The behavior of electrons and other quantum particles as both waves and particles is a fundamental concept in quantum mechanics and is known as wave-particle duality. It is not a matter of electrons behaving differently when observed versus unobserved, but rather a fundamental property of quantum objects.
In the quantum world, particles such as electrons are described by wave functions, which are mathematical descriptions that incorporate both wave-like and particle-like characteristics. The wave function represents the probability distribution of finding a particle at a particular location or with a specific momentum.
When an electron is not being observed or measured, its wave function evolves according to the Schrödinger equation, which is a mathematical equation that describes the behavior of quantum systems. The wave function spreads out and exhibits wave-like behavior, meaning it can interfere with itself, diffract, and exhibit other wave phenomena.
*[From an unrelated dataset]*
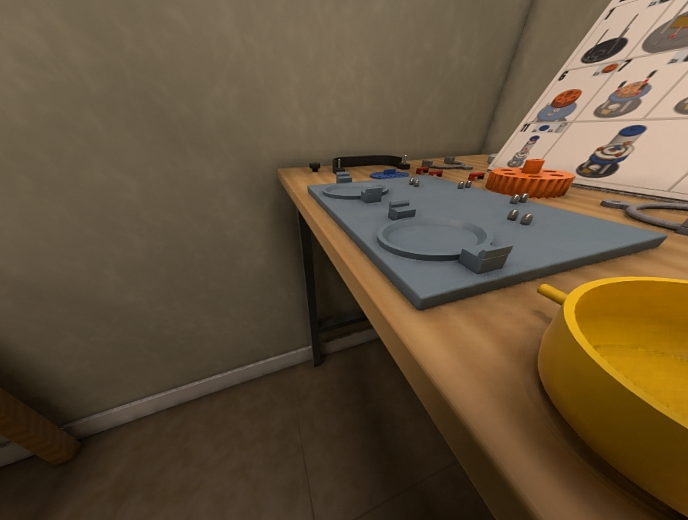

However, when a measurement or observation is made to determine the position or momentum of the electron, the wave function collapses to a specific value corresponding to the measurement. This collapse is known as wave function collapse or the measurement problem in quantum mechanics. After the collapse, the electron is localized to a specific position and behaves more like a particle.
The reason for this behavior is still a topic of debate and interpretation in quantum mechanics. The Copenhagen interpretation, which is one of the widely accepted interpretations, states that the act of measurement disturbs the system and causes the wave function to collapse to one of the possible outcomes. Other interpretations, such as the Many-Worlds interpretation or the de Broglie-Bohm theory, propose different explanations for wave-particle duality.
It's important to note that the wave-particle duality is not unique to electrons but applies to other quantum particles as well. It is a fundamental property of the quantum world and is supported by extensive experimental evidence.